The more active members of the group promoted its goals though articles and presentations. Some traces of these efforts can be found here and there through searches on Google, Bing, etc. The ABA’s Online Legal Services section provides random links to traces of a few such efforts, but there is no central repository of the group’s activities, for reasons explained below.

The 2003 ABA House of Delegates approved the group’s set of best practice guidelines for legal information web sites.

Dennis Kennedy has suggested the group’s biggest success was creating a place where innovators could get to know each other and share ideas. Some people might take this remark as snarky, damning by faint praise, but from working with him over the years I know Dennis was serious and he has a point. Networking matters, and the residue of this is probably still providing at least some benefits today.

After a few years the ABA sunsetted the eLawyering project. Some of the project’s accomplishments have not survived the sunsetting:

  • The ABA eventually followed up an official website to support the venture and I abandoned the unofficial site I had created to support the project. The official ABA site has vanished. Searches on the URLs of the former official ABA websites (eLawyering.organd eLawyering.com) bring up error messages. An InternetArchive search shows the site’s last recorded update was in 2017.
  • The group initiated a public email mailing list at one point, but if it’s still operational it’s hard to find. After a little time spent at the ABA’s mailing list portal I can find no trace of it.

Why Not More?

With these accomplishments understood, it’s fair to ask whether the eLawyering Task Force could have accomplished even more.

I don’t believe the group’s leadership was to blame:

  • Bill Paul was a real leader in my book.
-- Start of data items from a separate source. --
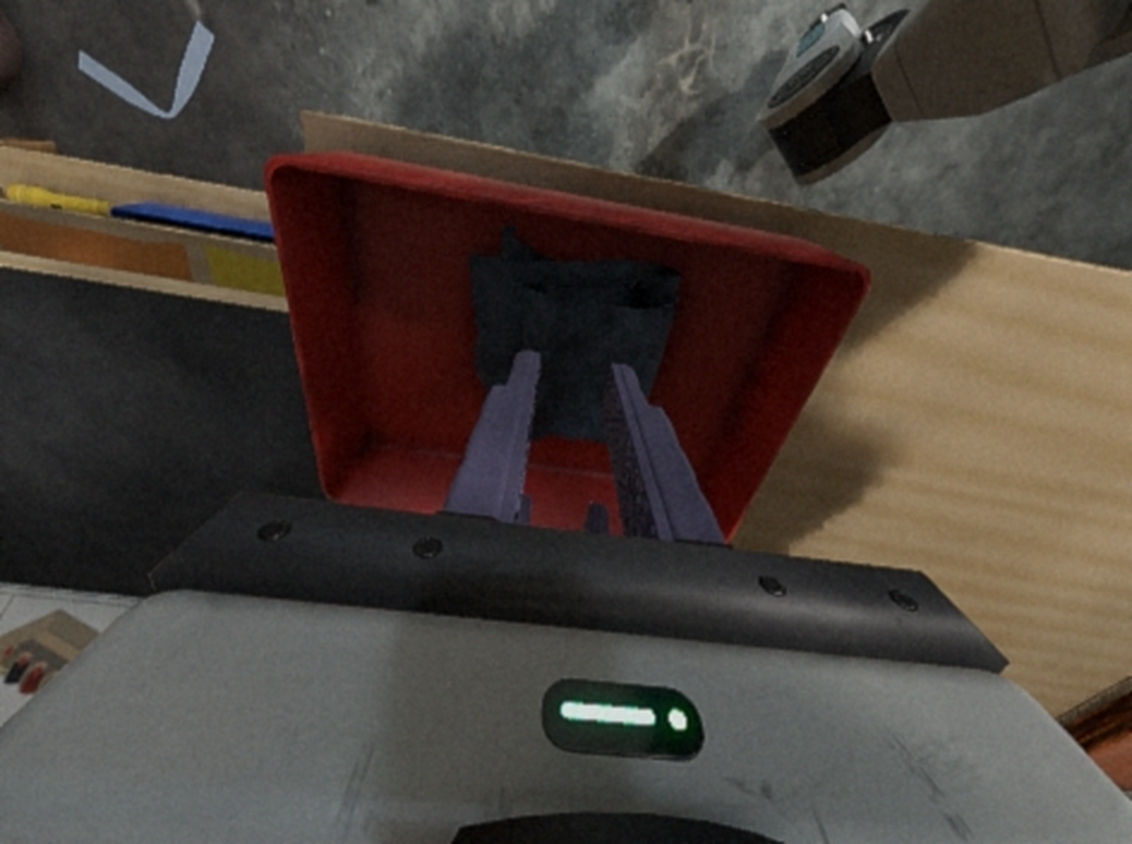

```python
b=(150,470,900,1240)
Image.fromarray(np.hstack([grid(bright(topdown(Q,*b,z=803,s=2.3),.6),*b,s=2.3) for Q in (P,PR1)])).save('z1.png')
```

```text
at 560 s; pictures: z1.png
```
Sure, he cribbed the basic idea from a British academic, but isn’t finding the best ideas and promoting them exactly what we would hope a leader would do?
  • I can’t think of anyone better qualified to lead the Task Force than Richard Granat. He had worked in related areas for years and had a record of creativity, determination and accomplishment.
  • The late Jim Keane, one of the country’s top legal tech experts (and the inspiration for the ABA’s James I Keane Award for Excellence in eLawyering) was a co-chair of the group.
  • The eminently well qualified Marc Lauritsen became co-chair about the time I left the group.

If the people were not the problem, then why didn’t the Task Force accomplish even more?
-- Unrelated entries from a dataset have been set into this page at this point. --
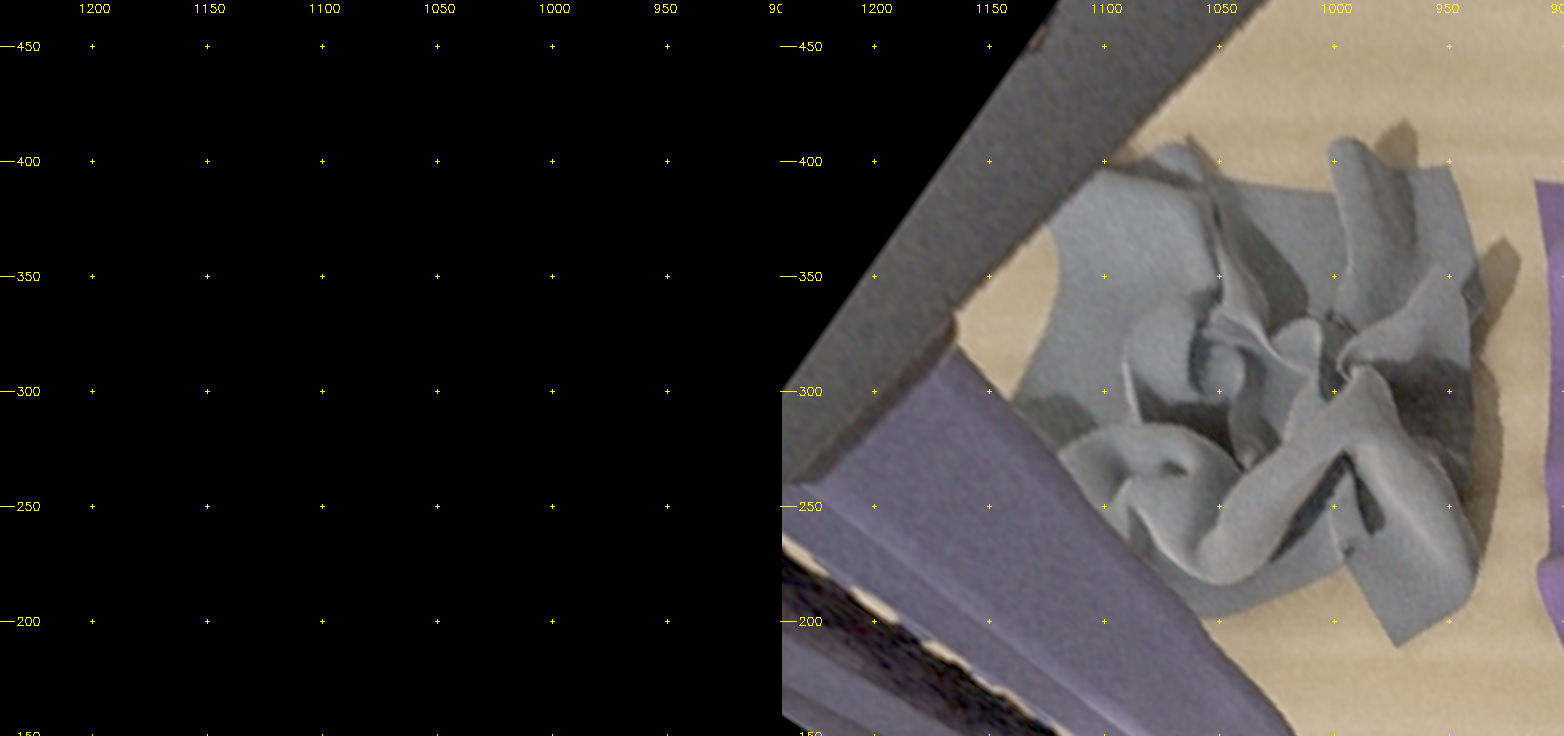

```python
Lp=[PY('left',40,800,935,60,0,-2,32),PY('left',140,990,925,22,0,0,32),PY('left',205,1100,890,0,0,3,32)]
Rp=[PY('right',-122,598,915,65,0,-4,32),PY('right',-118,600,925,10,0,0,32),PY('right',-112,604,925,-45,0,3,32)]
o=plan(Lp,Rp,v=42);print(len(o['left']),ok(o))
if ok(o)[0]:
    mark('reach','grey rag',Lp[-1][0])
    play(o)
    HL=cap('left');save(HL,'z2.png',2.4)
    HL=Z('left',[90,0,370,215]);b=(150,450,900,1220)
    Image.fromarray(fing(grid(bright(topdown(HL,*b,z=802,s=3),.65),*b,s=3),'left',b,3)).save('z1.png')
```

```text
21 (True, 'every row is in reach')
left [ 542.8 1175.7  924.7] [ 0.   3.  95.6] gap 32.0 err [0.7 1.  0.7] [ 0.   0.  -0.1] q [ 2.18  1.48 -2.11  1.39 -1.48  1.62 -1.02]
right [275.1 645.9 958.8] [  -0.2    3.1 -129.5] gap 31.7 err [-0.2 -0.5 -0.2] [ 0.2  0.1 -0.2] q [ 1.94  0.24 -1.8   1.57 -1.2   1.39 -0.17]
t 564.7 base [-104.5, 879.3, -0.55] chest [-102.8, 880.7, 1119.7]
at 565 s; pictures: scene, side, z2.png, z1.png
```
The ABA’s culture and organization were a handicap. The ABA is fundamentally a trade association. While it sometimes undertakes activities intended to create public benefits (like supporting pro bono projects and vetting judicial nominees) its primary reason for existence is advancing the interests of its members. Given this context, the fact that some perceived eLawyering as a sort of do-gooder program was probably a drawback.

Rocking the boat is seldom popular, especially when some perceive the project’s purpose as being something other than making life better for lawyers.
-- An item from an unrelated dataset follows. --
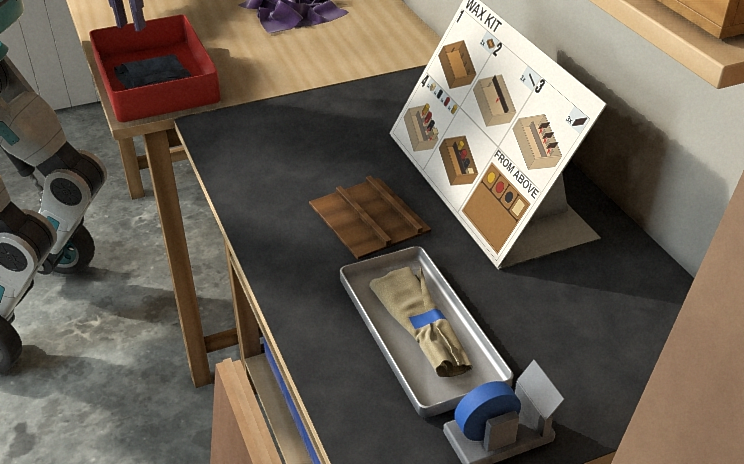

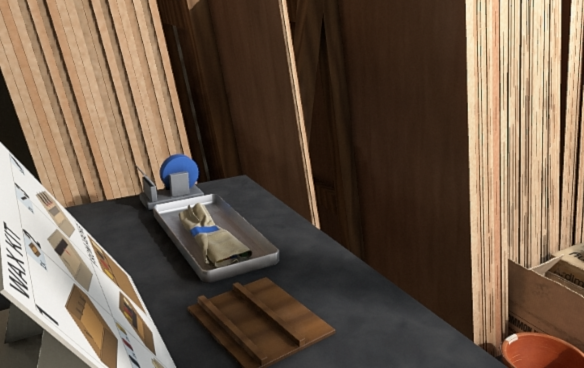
The fact that ABA presidents are limited to a single one year term was another handicap. I understand the desire to bring in new blood and fresh ideas but the lack of continuity makes long range initiatives difficult. When a president leaves his pet projects slide off the priority list.

Bottom Line

Did the eLawyering Task Force achieve what I and others hoped it would achieve? No.

Did the project achieve everything it could achieve working within the ABA structure? Probably.

I think the eLawyering project’s biggest benefit was just putting the ideas of eLawyering into play. Seeds were planted. The ground was too dry for them to fully blossom then, but attitudes and receptiveness evolve over time. Would Jack Duncan’s book be provoking so much discussion if not for the Task Force’s groundbreaking work?

While the ABA eLawyering project’s contributions should not be underestimated, I agree with Cat Moon and Dennis Kennedy that it’s time to consider alternatives to the institutional approach.

The objectives of the eLawyering project still matter. I’m just as much a rebel today as I was 20 years ago. The only difference is that today I have a better idea of how real innovation is possible.

I will be sharing my thoughts here and at a new website I am developing: eLawyeringinnovation.org.